My compiler(gcc) is showing the warning
#include<stdio.h>
struct s{
unsigned char *p;
};
int main() {
struct s a = {"??/??/????"}; //warning
printf("%s",a.p);
return 0;
}
warning: pointer targets in initialization differ in signedness
please help me to why is this warning comes.
String literals are not of type unsigned char*
.
You probably meant to type const char*
in your struct.
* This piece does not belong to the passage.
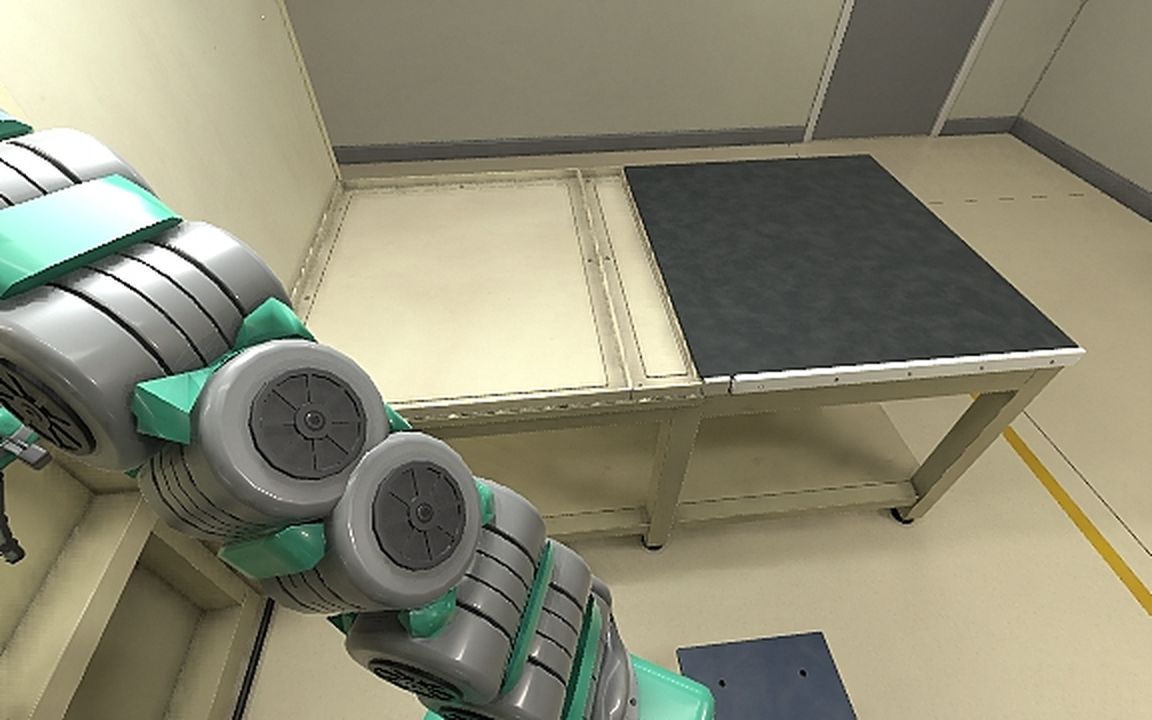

If not, you probably do not want to assign a string literal to it without making it const
, because it is illegal to modify the memory in which string literals reside.
As @Seth Carnegie said, string literals are of type char*
, not unsigned char*
. So you can avoid this warning with an explicit type cast. i.e.
#include<stdio.h>
struct s{
unsigned char *p;
};
int main() {
struct s a = {(unsigned char *)"?""?/?""?/????"}; // no warning
printf("%s",a.p);
return 0;
}
Edit: Changed string literal to remove the possible trigraph
There may be some cases when change the compiler options should be a reasonable way to solve that.
An example:
You have an API with some prototype like this:
void Display (unsigned char * Text);
and you want call like this:
Display ("Some text");
You may get the same warning ("pointer targets in passing argument 1 of 'Display' differ in signedness").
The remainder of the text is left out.